EMU’s zone defense is spearheaded in the middle by 7-foot center Boubacar Toure, and strengthened by
athletic wings scattered across the arc.
The zone gave the Falcons, who made just 10 field goals in the first 20 minutes, problems in the first
half. BG added just 13 more field goals in the second half and finished with a pedestrian 36.5 shooting
percentage.
But Bowling Green knew how to attack.
“Just being patient but at the same time being aggressive and eventually you’ll find a recipe to crack
it,” Turner said.
“We practice the zone every day. We know how to attack the zone, we had the shots that we wanted. We had
the people taking the shots that we wanted.

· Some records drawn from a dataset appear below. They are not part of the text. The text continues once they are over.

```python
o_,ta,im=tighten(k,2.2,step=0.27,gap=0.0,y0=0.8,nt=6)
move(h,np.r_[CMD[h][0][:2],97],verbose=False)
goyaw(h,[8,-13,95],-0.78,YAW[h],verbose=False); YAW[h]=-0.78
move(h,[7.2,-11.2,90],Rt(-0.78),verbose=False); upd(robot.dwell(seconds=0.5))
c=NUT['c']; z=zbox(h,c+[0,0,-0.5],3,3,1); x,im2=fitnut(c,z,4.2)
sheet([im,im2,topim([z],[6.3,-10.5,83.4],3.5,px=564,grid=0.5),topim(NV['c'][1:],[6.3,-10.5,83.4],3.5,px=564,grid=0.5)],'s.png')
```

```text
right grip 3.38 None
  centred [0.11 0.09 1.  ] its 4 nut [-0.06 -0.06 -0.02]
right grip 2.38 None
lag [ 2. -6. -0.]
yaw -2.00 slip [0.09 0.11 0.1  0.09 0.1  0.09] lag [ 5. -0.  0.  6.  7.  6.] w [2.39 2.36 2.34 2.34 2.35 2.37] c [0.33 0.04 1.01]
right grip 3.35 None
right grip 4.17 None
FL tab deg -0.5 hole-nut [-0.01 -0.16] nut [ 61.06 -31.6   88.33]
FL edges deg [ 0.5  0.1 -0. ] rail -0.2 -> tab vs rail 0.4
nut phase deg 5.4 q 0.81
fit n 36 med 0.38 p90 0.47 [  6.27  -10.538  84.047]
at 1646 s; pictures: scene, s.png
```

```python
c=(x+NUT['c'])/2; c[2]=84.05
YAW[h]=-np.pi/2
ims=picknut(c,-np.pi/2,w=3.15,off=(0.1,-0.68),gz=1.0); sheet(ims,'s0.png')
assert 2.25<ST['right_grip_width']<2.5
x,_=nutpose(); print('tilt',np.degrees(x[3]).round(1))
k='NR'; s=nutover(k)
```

Now you have to make them, but it’s easier said than done,”
Huger said.
“It’s just about knocking down your shots. If you can knock down your shots against the zone, you’ll be
successful. But they take so many things away, and it’s so big and so athletic that it makes everything
difficult. Everything is a fight.”
Plowden, who had a one-handed transition dunk over 6-3 guard Darion Spottsville, scored 17, and led BG in
both rebounds (9) and steals (3).
Richaun Holmes, a former BGSU standout basketball player now playing wit the NBA’s Sacramento Kings, was
in attendance and erupted out of his seat while doing a courtside interview in awe of Plowden’s dunk.

Toure led the Eagles with a 17-point, 13-rebound double-double and added three first-half blocks. Noah
Morgan played all 40 minutes and scored 16 with six turnovers.